已經在發酸了,你們好歹也讓我喝口茶歇歇再出去吧!」小七嚷著。
「都出大事了,還喝什麼茶、歇什麼歇!」安國說道。
「什麼大事?」小七問。
「我們現下也不甚瞭解,要去了才知道。」丁金說。
跟著丁金又問小七:「還沒找著小頭兒?」
「沒!也不知道跑到哪兒躲去了,我城裡都快翻遍,後山也找了不下數回,都沒發現他的蹤影。」小七嘆了口氣,便任由丁金和安國拖著他走了。
三人到了驛站,驛站大門是開著的。
小七聞到一股濃濃的血腥味,皺了一下眉頭,再走進去一看,奶奶個熊,庭院裡居然倒著兩個驛卒,而且滿地是血。

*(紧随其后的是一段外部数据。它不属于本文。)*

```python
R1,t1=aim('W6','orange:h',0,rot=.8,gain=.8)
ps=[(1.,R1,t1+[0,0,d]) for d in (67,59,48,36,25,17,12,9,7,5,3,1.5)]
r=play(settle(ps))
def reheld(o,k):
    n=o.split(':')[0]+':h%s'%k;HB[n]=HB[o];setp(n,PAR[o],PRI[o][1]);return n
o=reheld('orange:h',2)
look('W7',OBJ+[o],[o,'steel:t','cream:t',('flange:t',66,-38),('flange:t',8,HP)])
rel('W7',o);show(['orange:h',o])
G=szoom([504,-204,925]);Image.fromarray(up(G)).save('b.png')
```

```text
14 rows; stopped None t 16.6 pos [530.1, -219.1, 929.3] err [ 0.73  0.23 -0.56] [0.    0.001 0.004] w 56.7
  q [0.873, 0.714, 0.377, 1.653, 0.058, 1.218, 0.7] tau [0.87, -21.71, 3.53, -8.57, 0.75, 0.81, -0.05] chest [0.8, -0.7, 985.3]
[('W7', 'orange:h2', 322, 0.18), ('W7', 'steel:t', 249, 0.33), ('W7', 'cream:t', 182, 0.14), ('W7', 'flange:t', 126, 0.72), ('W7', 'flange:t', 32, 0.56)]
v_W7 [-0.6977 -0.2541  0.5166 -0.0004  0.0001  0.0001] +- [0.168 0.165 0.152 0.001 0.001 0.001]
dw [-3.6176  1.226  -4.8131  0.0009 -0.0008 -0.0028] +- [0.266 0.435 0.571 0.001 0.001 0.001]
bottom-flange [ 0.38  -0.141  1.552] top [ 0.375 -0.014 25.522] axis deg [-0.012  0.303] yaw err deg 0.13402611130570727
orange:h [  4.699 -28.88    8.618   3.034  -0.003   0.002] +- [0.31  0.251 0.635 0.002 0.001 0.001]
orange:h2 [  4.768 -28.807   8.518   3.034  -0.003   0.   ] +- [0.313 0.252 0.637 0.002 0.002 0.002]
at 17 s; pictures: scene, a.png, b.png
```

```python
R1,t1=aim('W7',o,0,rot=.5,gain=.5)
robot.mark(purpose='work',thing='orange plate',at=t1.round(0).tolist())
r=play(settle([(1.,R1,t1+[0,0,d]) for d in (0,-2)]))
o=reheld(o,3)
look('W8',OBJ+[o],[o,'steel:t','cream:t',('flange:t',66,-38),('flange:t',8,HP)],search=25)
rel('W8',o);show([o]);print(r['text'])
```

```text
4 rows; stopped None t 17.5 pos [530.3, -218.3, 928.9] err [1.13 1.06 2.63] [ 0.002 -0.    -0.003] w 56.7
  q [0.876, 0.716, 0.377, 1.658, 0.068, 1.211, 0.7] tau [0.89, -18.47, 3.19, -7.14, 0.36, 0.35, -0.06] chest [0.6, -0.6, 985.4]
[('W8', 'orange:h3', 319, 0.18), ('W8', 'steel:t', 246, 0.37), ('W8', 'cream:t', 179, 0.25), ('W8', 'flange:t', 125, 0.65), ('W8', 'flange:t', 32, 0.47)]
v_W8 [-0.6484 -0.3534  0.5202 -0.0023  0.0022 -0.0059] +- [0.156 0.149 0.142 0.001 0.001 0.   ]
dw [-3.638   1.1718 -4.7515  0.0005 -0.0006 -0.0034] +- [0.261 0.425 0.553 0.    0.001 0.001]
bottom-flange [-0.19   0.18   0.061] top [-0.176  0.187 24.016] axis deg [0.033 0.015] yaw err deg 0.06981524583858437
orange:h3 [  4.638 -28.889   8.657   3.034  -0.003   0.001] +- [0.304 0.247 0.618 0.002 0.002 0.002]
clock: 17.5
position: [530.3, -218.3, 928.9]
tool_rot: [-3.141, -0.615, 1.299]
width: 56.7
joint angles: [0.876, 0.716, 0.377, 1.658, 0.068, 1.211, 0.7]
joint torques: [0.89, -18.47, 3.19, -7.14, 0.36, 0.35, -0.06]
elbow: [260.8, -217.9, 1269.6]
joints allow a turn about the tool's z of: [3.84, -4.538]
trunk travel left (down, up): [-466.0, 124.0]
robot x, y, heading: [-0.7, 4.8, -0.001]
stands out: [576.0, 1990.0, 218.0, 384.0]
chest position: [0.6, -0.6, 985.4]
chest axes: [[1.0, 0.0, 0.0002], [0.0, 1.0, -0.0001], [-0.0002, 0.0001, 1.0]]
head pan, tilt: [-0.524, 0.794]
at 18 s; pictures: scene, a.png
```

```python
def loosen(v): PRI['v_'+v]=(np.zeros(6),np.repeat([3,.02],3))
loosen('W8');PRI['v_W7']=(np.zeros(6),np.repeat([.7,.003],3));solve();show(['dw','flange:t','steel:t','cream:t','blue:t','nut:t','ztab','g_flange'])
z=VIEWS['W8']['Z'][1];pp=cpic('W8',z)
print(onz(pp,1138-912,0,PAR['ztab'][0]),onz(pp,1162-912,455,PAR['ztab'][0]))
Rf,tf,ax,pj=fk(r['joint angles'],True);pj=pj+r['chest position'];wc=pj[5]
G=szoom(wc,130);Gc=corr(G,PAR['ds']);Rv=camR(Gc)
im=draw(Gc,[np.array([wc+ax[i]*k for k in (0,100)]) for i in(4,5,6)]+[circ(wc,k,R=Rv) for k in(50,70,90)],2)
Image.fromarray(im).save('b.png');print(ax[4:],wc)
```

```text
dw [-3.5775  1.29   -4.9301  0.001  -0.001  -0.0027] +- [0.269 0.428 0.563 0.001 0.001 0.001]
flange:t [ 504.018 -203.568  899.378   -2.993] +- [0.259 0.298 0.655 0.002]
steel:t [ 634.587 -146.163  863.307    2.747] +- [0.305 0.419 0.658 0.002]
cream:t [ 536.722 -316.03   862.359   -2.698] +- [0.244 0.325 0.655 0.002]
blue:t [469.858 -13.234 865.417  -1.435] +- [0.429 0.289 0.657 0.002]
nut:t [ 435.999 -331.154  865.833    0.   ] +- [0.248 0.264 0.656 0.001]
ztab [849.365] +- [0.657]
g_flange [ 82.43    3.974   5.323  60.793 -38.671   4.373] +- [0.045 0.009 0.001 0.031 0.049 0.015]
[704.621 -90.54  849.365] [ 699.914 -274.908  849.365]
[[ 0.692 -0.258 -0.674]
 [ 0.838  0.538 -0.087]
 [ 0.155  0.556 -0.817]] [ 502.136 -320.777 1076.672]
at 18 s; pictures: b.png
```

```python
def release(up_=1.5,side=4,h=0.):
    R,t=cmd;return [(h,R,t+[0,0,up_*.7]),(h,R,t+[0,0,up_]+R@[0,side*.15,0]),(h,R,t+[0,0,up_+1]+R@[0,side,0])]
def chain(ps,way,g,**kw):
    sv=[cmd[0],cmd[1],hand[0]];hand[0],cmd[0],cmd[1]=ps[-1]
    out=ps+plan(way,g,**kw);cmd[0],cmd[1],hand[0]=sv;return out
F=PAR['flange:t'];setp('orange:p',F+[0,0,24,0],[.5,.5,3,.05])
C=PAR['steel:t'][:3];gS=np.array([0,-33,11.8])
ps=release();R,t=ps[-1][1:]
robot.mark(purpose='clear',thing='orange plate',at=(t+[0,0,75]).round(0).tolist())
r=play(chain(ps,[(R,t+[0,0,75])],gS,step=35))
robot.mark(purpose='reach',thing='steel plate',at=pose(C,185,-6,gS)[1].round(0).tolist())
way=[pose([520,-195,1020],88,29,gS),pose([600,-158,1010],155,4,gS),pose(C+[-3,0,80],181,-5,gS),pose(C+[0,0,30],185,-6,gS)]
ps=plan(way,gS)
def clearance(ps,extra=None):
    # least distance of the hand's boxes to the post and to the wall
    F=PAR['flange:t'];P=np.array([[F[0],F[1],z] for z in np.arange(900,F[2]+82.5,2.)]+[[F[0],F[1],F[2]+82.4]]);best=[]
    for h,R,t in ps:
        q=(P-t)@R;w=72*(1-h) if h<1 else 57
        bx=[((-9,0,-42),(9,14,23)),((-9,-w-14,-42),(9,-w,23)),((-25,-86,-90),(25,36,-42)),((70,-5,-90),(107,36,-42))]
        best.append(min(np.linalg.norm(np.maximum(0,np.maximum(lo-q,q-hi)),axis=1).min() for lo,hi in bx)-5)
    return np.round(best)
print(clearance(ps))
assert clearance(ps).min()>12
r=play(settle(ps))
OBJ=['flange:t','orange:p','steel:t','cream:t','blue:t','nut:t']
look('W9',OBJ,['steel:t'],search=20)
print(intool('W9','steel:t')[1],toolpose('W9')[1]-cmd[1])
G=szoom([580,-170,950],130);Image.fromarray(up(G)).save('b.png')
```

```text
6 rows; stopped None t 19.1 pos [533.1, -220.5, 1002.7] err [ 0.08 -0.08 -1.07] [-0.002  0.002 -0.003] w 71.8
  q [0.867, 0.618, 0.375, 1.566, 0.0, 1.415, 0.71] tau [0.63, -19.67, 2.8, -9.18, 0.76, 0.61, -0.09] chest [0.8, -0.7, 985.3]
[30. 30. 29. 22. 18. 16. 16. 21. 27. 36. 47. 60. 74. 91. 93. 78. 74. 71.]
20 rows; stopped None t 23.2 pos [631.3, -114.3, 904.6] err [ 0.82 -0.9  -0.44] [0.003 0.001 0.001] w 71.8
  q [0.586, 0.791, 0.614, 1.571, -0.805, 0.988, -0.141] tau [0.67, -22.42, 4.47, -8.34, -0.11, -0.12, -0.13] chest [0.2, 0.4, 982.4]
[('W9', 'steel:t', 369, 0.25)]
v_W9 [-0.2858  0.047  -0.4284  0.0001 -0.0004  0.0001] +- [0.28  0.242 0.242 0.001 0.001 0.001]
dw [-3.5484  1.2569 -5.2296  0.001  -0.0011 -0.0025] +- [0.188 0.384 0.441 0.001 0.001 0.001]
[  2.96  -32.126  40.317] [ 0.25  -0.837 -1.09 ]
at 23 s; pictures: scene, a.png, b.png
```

「兇殺案?」小七寒毛豎了起來。「我記得巡按御史不是昨日才到歸義縣,他住的地方就是這裡……你們剛剛說的大事,不會就是……」小七不敢想下去。
要死了,又是大人物!
「先分頭察看,看看有沒有幸存之人。」丁金說。
「知道。」小七和安國立即分開,一個往東一個往西,分別察看。
小七入了東廂,眼前景物實在怵目驚心。
一名身穿二品官服的中年男子倒臥在血泊中,利刃由喉間而過,腦袋幾乎要掉下來,只剩一層皮黏著。而他身旁則是同樣死於非命的兩名華服女子,雙目圓睜,表情驚恐不已。
這三人看來便是巡按御史江漓與他的兩個妻妾了。
再到另一間房,看到的則更讓小七不勝唏噓。
昨日下午還在大街上同蘭罄爭吵,被打得像豬頭似臉上傷痕仍未消退的江悅書整個人被拋到屋頂橫樑之上,面目驚恐,鮮血從口中不停滴落,在地面上聚成了一灘血窪。小七盯著那人的眼瞧了一下,確定這也是個死人了!見這情況應該是受了內傷,臟腑破裂才會吐這麼多血。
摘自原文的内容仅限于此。